Penicilina, uma revolução na medicina

    Precursor dos antibióticos, germicida passou a curar doenças que até então levavam à morte

    Um dos símbolos do século 20, a penicilina representou uma revolução na medicina mundial e prolongou a vida humana em cerca de 10 anos. Considerado o precursor da era dos antibióticos, o poderoso germicida foi descoberto em 1928, pelo bacteriologista Alexander Fleming.

    Nascido em Darvel, na Escócia, Fleming fez seu curso na escola de medicina do Saint Mary’s Hospital, na Universidade de Londres, e descobriu a penicilina por acaso, ao ver que uma pequena porção de mofo caído da tampa de uma placa de cultura, em seu laboratório, impediu a proliferação das bactérias ao redor. O escocês foi o primeiro bacteriologista a relatar o poder germicida do mofo verde Penicillium notatum, do qual a penicilina - o menos tóxico e o mais usado dos antibióticos - foi extraída pela primeira vez, por um processo de purificação.

    A penicilina trouxe ao mundo a possibilidade de curar doenças que até então levavam à morte, como pneumonia, meningite, gonorréia, peste, cólera, sífilis e difteria, entre outras. A penicilina impede a produção das moléculas de carbono que formam a membrana da bactéria. Quando esta se divide, sua parede vai ficando cada vez mais fina, até estourar, deixando escapar o citoplasma do interior. Em 1897, Ernest Duchesne, um jovem estudante de Lyon, chegou perto da descoberta de Fleming: ele relatou a cura de camundongos com um penicillium extraído do mofo. Apesar do feito, Duchesne passou pela História sem ser notado.

    Já Alexander Fleming anunciou sua descoberta à Imprensa em 1929. Sem muita atenção dos meios de comunicação, o bacteriologista viu-se diante da dificuldade de provar a importância da penicilina. Obcecado por sua teoria, passou a comprar qualquer objeto mofado para testá-la - até mesmo galochas velhas e trapos de guarda-chuva, o que o transformou em objeto de chacota.

    Anos mais tarde, no entanto, o escocês retomou as pesquisas e, com a ajuda do australiano Howard Florey e do alemão naturalizado inglês Ernst Boris Chain, conseguiu obter um grama de penicilina pura.

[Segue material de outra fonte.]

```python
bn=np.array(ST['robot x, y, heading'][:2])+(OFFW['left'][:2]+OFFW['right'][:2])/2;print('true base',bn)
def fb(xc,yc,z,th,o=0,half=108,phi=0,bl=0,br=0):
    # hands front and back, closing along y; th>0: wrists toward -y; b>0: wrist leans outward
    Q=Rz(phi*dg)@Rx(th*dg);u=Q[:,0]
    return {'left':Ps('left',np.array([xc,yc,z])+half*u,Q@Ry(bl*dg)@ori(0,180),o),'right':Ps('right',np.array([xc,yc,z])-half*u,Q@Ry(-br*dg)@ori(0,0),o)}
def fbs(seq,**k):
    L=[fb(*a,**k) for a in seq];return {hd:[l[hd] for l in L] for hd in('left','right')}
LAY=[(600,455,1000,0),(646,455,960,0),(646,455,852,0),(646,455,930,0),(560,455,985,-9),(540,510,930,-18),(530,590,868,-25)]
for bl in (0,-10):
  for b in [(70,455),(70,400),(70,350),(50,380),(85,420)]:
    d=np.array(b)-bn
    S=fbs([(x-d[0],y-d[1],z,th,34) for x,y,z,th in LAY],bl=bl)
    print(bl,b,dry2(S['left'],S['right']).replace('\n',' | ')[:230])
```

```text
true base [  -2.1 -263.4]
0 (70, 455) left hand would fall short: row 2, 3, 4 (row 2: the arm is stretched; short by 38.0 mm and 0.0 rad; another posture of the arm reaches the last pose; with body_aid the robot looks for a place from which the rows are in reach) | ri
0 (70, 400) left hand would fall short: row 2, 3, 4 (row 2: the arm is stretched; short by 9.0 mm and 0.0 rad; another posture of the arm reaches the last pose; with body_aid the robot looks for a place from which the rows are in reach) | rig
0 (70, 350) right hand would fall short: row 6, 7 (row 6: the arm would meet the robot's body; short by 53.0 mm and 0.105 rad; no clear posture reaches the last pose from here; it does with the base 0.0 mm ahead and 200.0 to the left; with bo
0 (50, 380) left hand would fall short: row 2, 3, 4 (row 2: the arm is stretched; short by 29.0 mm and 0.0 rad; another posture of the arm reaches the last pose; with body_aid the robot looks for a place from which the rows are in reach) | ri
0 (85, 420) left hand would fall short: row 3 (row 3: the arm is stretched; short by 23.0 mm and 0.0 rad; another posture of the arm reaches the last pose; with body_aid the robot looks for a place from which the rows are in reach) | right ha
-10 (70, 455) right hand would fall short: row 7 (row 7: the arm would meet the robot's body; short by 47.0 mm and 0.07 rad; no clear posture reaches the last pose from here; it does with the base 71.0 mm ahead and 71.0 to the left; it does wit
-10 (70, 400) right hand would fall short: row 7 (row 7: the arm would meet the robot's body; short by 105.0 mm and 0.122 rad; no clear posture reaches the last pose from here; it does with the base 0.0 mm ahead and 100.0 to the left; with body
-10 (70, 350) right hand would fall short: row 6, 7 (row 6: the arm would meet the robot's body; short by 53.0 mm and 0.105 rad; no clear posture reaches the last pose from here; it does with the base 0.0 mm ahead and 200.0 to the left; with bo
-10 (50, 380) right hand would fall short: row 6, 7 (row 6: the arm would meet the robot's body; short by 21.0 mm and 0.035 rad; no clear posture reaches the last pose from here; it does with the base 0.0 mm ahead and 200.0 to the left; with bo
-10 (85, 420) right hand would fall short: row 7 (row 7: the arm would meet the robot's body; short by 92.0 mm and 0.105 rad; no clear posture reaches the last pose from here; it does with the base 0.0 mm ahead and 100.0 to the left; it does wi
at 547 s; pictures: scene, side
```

A persistência foi recompensada: Fleming recebeu o título de sir do rei Jorge VI e, com os colegas Florey e Chain, ganhou o Prêmio Nobel de Medicina de 1945, pela descoberta e aplicação do antibiótico.

    Durante a Segunda Guerra Mundial, num cenário de destruição e mortes, a penicilina passou a ser usada para salvar os soldados feridos. O novo antibiótico chegou à França em 1945, mas era escasso na Europa, fato relatado no filme O Terceiro Homem, de Carol Red, que mostra o mercado negro como meio utilizado para obter a substância.

    O grande desafio era produzir a penicilina em maior quantidade. Para surpresa de muitos, a primeira fonte capaz de fornecer penicillium suficiente foram os melões podres, descoberta feita em Peoria, Illinois, nos Estados Unidos, que abriu as portas para a produção industrial em larga escala no país, em 1943.

    Atualmente, os fungos e bactérias são cultivados em grandes tanques fechados, com capacidade de 20 mil a 110 mil litros, onde é injetado ar estéril (desprovido de germes). Quando este processo chega ao fim, o que leva cerca de três dias, o antibiótico é concentrado, purificado e testado, de acordo com as normas impostas pelo governo.

    Setenta e um anos após a descoberta, muitas mudanças ocorreram. A penicilina tornou-se um produto de fácil acesso e muitas pessoas passaram a usá-la exageradamente. Os perigos do excesso são os efeitos colaterais: o organismo fica desequilibrado e o antibiótico mata não só o germe patogênico, mas também a flora intestinal e outros microorganismos essenciais ao corpo.

    Os brasileiros - que conheceram a penicilina no fim da década de 40 - são grandes consumidores de antibióticos. De acordo com a Associação Brasileira da Indústria Farmacêutica (Abifarma), só em 1998 foram vendidas, no país, 32 milhões de caixas, gerando um lucro de US$ 385 milhões.